We tried doing grandiose things for patch 3's look at macro mechanics. We made no less than fifteen versions for the three races, and most of them were awful. The others either competed against existing elements to the game that were straight up better or were so convoluted they weren't accessible to a viewer or player. One thing everyone could agree on was that Spawn Larva was a bad macro mechanic because it was like the classic BW "dumb worker" macro mechanic. It is a rote behavior that requires no decision making specially or temporally, unlike Chrono boost, which may be the best macro mechanic in any RTS to date. We have removed Spawn Larva and granted the Queen an ability to spawn larva in a way that rewards spacially and or temporally aware decision-making. The full Patch 3 List is being compiled and will be released alongside our HotS port release.
On March 22 2013 09:22 ItWhoSpeaks wrote: We have some stuff in the works for the overall economy. Making workers dumber solves some issues, but doesn't really feel good or right for a modern game. ....
We tried doing grandiose things for patch 3's look at macro mechanics. We made no less than fifteen versions for the three races, and most of them were awful. The others either competed against existing elements to the game that were straight up better or were so convoluted they weren't accessible to a viewer or player. One thing everyone could agree on was that Spawn Larva was a bad macro mechanic because it was like the classic BW "dumb worker" macro mechanic. It is a rote behavior that requires no decision making specially or temporally, unlike Chrono boost, which may be the best macro mechanic in any RTS to date. We have removed Spawn Larva and granted the Queen an ability to spawn larva in a way that rewards spacially and or temporally aware decision-making. The full Patch 3 List is being compiled and will be released alongside our HotS port release.

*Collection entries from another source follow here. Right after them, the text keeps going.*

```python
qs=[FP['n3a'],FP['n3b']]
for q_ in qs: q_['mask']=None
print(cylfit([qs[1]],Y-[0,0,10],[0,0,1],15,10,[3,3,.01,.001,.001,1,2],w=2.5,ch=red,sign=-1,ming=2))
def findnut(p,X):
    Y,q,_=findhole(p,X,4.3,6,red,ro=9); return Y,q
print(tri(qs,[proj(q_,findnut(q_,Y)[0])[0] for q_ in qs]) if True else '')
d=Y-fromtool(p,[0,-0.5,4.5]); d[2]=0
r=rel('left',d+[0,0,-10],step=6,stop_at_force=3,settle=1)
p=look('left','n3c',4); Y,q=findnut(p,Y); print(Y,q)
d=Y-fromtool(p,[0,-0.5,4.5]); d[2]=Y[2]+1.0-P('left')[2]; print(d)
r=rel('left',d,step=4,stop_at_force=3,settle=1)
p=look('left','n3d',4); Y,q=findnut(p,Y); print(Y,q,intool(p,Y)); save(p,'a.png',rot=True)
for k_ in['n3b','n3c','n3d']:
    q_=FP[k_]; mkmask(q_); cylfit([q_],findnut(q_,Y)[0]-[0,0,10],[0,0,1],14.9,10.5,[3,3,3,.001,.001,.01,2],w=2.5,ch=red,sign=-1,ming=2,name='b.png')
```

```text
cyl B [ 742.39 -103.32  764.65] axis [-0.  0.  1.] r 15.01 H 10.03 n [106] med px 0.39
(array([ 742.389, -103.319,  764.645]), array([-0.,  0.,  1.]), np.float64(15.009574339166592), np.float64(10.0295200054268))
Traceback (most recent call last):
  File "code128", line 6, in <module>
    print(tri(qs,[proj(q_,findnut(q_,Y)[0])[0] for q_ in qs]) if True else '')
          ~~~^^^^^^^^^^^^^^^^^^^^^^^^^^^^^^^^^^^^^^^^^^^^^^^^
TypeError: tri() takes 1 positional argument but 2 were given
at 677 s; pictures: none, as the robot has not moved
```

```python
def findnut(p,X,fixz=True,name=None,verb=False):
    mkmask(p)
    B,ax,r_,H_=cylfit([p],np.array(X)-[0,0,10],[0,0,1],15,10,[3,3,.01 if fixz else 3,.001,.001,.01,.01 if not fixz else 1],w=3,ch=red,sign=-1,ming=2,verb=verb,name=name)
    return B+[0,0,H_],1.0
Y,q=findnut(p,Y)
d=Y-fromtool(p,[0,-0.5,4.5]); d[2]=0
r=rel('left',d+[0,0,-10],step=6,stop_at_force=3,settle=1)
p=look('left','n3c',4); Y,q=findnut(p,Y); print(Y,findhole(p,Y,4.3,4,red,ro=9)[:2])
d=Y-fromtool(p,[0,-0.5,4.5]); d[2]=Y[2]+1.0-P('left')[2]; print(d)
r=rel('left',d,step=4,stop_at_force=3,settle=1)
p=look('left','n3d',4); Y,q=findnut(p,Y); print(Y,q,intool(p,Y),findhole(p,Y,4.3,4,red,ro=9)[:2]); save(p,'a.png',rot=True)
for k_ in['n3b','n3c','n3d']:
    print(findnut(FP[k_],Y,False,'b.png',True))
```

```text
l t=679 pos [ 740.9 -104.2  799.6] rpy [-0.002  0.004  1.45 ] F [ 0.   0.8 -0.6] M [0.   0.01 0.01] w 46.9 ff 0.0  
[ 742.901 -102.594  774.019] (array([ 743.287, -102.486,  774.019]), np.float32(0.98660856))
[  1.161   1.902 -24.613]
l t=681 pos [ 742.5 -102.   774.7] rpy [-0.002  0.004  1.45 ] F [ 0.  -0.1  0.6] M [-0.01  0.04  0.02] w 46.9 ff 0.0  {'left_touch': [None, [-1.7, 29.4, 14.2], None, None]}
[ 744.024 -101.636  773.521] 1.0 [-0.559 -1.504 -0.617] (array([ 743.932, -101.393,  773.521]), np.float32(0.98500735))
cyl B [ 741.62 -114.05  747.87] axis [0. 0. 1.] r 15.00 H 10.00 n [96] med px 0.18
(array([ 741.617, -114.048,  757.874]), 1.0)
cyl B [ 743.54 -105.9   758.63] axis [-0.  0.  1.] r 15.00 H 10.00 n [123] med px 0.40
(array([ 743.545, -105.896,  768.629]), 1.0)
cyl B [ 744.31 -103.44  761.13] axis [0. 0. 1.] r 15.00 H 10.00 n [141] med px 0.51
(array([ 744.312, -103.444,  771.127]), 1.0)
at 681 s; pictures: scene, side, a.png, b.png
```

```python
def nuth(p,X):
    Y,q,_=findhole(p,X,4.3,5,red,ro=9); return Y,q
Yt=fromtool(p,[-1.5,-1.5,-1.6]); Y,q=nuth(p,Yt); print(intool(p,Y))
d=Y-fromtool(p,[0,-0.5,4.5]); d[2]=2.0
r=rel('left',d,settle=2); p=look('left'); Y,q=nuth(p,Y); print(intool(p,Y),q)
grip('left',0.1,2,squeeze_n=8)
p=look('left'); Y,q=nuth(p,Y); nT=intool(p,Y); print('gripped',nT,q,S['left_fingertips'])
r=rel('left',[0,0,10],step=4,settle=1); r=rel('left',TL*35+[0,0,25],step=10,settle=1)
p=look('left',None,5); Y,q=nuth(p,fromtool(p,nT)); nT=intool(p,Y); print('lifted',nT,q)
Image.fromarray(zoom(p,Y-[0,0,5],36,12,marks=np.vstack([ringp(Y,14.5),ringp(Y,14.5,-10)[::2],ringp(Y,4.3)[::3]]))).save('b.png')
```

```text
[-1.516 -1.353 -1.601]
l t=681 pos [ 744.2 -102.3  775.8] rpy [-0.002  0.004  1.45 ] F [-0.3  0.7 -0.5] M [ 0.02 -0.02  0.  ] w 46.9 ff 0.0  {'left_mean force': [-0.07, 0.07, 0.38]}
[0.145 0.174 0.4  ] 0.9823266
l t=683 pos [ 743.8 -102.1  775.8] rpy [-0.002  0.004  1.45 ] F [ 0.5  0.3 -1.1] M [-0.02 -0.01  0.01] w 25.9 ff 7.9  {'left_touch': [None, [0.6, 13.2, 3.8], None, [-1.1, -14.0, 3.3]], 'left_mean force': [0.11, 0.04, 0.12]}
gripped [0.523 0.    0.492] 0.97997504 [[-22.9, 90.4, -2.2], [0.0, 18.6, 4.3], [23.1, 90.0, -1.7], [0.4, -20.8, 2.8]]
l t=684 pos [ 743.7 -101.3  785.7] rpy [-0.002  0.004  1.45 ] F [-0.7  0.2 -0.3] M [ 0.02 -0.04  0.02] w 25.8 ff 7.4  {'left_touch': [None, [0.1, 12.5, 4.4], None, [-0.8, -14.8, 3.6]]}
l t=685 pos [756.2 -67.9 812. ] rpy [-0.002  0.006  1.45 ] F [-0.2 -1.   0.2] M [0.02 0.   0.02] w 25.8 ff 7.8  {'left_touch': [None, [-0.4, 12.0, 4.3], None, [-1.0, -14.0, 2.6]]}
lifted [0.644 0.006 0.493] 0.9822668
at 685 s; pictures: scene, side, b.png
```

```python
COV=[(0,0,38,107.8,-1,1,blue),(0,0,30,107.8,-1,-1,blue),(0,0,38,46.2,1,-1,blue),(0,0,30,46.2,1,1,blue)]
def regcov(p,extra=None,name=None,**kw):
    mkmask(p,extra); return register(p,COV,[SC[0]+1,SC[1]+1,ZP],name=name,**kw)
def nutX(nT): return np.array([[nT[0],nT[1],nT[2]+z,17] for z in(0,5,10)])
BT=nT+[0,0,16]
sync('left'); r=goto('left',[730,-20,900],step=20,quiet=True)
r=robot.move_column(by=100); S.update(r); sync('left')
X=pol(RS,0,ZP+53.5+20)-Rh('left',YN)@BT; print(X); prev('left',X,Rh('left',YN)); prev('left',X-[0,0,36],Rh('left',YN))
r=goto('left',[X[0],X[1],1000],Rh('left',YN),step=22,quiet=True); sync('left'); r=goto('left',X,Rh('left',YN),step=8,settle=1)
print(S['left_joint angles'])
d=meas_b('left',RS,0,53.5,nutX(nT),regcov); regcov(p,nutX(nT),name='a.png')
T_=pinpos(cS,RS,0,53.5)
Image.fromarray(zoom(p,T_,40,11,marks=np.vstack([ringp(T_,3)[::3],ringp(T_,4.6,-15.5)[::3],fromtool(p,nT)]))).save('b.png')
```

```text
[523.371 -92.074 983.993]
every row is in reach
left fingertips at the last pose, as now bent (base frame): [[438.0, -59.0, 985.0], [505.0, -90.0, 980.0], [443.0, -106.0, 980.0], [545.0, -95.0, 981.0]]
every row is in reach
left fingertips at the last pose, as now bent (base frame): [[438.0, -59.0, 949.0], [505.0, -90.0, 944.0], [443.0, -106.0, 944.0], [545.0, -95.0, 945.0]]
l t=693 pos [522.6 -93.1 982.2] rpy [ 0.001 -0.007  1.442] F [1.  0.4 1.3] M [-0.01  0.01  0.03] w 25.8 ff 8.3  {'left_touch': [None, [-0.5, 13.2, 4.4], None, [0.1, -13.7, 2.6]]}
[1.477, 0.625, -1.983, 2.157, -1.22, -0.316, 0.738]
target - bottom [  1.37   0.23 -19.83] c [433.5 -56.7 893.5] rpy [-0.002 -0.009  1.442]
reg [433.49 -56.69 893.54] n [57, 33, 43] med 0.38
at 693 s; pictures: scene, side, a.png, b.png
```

Spatially and temporal rewards :O
Is this smelling like a spawn-larva @ location or a temporary mini-hatchery type of thing going on here? I used to think that might be an interesting idea but never really gave it enough credence to put serious thought into it.
Or am I stepping on the bounds of spoilers?
As soon as I get HotS: Campaign -> Reach Dia/Masters on ladder (for street cred) -> OneGoal :D
Also, I think the add-on management of Terran buildings is a more interesting mechanic then chronoboost. I once tried swapping a BW factory and starport between the machine shop and control tower. Then I facepalmed.